Although there are a few plants that migrate, the vast majority of them are stuck in one place. This saves on energy, but has many disadvantages. One of those disadvantages is the lack of any ability to stake out a territory for one's young. Seedlings that drop directly below the plant end up competing with their progenitor for survival. Having a family battle itself is not the way to perpetuate a genetic line, so more successful plants adapted a way to disperse their seeds. They buried them in tasty fruit; fruit that animals would both enjoy and derive nourishment from. When the animals snapped them up, the seeds were either scattered immediately, or carried in the intestinal tract, through the world until they, uh, dropped, far from their parent plant.
To discourage animals from eating the fruit before the seeds matured, much unripe fuit is loaded with tannin, a chemical that makes the fruit taste sharp and dry. As the fruit matures, out comes the sugar, and the fruit begins to smell and taste sweet to hungry mammals.
Cranberries developed quite another strategy. Although the berries are edible, and at one time would have relied on mammals to disperse their seeds, they jettisoned that idea. They stopped adding sugar to their berries, and started pouring on the tannin, discouraging animals from eating them. In order to spread their seeds and relied on the forces of nature. Cranberry bushes thrived by the edges of streams, and their berries developed little air pockets that allowed them to float. Once they were ready to set off into the world, the berries dropped into the water and floated until they could wash up on another shore.
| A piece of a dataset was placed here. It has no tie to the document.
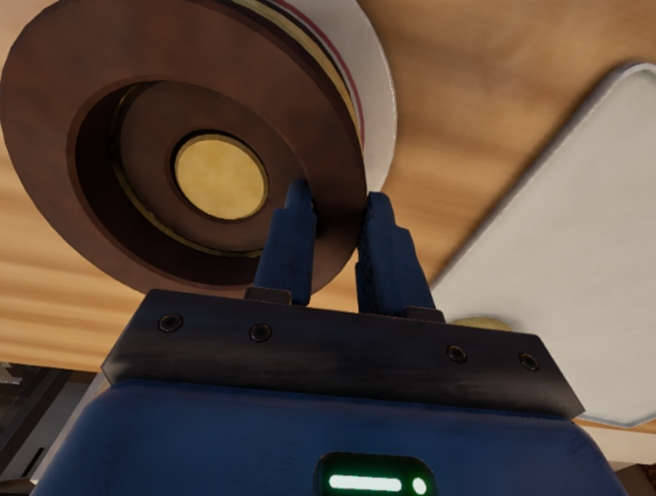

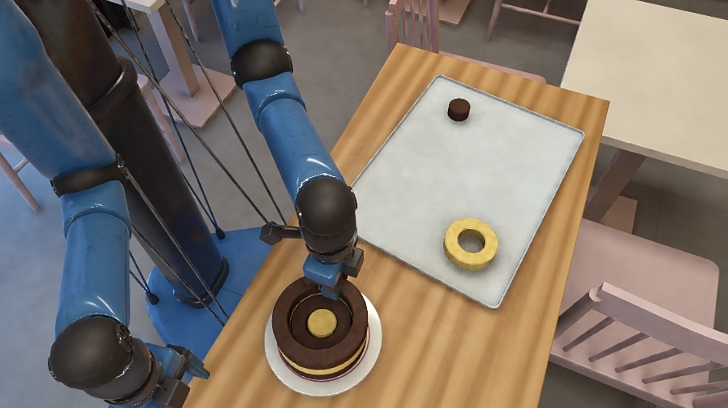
So why do we eat them? Because they loaded up with tannin and float in water instead of being devoured by animals. The tannin made them useful through the ages. Tannins stop bleeding in cuts, cure leather, prevent infection, and dye clothing. And, throughout history, sour food is still better than no food. Now that there are new ways to do most of the above, the main reason cranberries are still eaten is they are easily farmed. They float, so instead of time-consuming days of picking berries from their stems, farmers can flood their fields, temporarily, and skim the cranberries off the surface of the water.
All the work the cranberries did to shrug off the necessity of being eaten results in them being more easily consumed.
Via Physorg, Wise Geek and herbs2000.
Send an email to Esther, the author of this post, at einglisarkell@gmail.com.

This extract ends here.